Quem cantava a pedra do retorno de Brendan Fraser já pode anunciar: “eu avisei!”. “The Whale” é um filme que dá a devida vitrine ao astro e o coloca na dianteira da disputa do Oscar de Melhor Ator do ano que vem. Exibido no Festival de Londres depois da estreia badalada em Veneza, o novo longa de Darren Aronofsky é um emocionante conto de redenção.

Fraser interpreta Charlie, um professor de literatura que, após sofrer um infarto, resolve mover céus e terra para se reconectar com a filha afastada Ellie (Sadie Sink, da série “Stranger Things“). Dois grandes problemas se desenham: de um lado, enquanto obeso, o infarto coloca o corpo de Charlie em parafuso e ele sabe não ter muito tempo. De outro, Ellie não está disposta a perdoar o abandono parental do dia para a noite.

Aronofsky não é um artista conhecido pelas histórias calorosas e seu cinema é, antes de tudo, focado em método e estrutura.

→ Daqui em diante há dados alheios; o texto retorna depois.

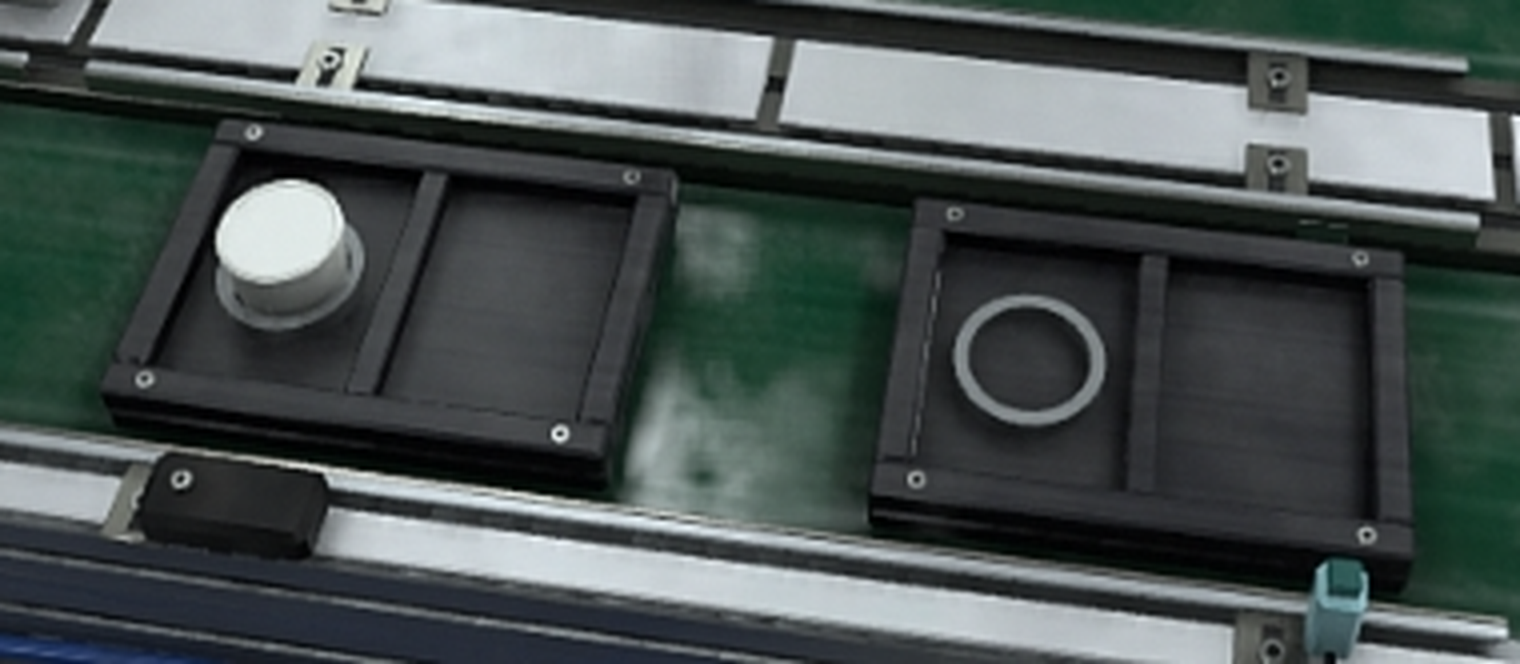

Dito isto, em “The Whale”, ele alcança o maior equilíbrio entre suas obsessões e um drama tocante desde “O Lutador”. Não por acaso, a narrativa base de ambos os filmes é a mesma: um homem isolado, com uma porção de más decisões nas costas, tentando se reaproximar da filha.

UM FEITO DE BRENDAN FRASER

“The Whale”, no entanto, dá maior peso (com o perdão da expressão) a essa narrativa devido ao roteiro de Samuel D. Hunter. Adaptando sua própria peça para a telona, o roteirista transforma uma história de desconexão familiar em um tratado sobre culpa, coragem e moralismo religioso.

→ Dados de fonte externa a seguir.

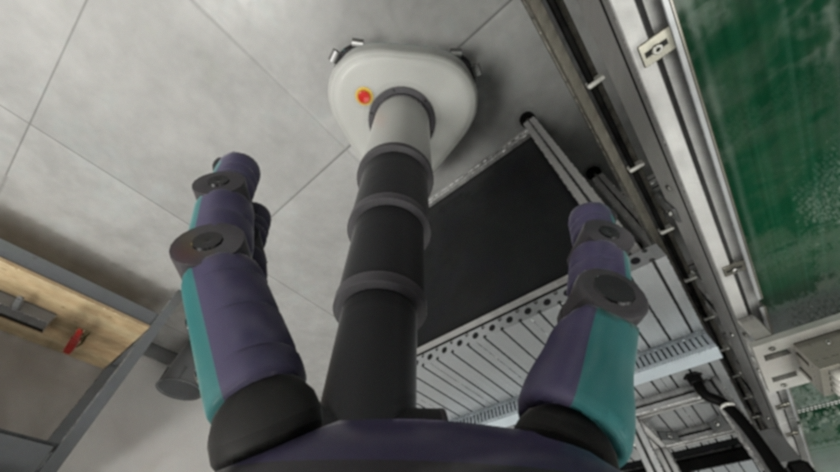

No decorrer de cinco dias (devidamente sinalizados em cena), a pequena existência de Charlie vai dando espaço à sua responsabilidade para com Ellie e o retorno dela em sua vida reacende a dor de traumas antigos. Através da jovem, o público descobre como Charlie abandonou sua família para se relacionar com um de seus alunos e como esse romance acabou tragicamente com o suicídio de seu parceiro.

Religião é um grande interesse de Aronofsky e aqui, ele explora a intolerância por motivos religiosos com uma sensibilidade ímpar. Longe dos elementos fantásticos de “Noé” e do profundo simbolismo de “mãe!“, este filme vem carregado de um realismo que favorece este material.

O elenco de apoio está incrível, com destaque para Sink e Hong Chau (da série “Watchmen“), que interpreta Liz, enfermeira e melhor amiga de Charlie. No entanto, o filme é de Fraser, que domina a telona numa performance vulnerável e magnética. Ele imbui seu protagonista com um talento para ver o bem em todas as pessoas e a fragilidade de quem levou todas as surras que a vida podia dar.

É um feito do ator conseguir partir o coração do público sem recorrer a manipulações baratas e isso, de certa forma, pode ser dito do filme como um todo. À sua maneira, “The Whale” é uma história sobre pessoas muito feridas buscando salvação. Elas conseguem? É uma questão em aberto. Charlie acredita que isso é possível. Liz discorda. Ellie nem vê ponto na pergunta. Você decide.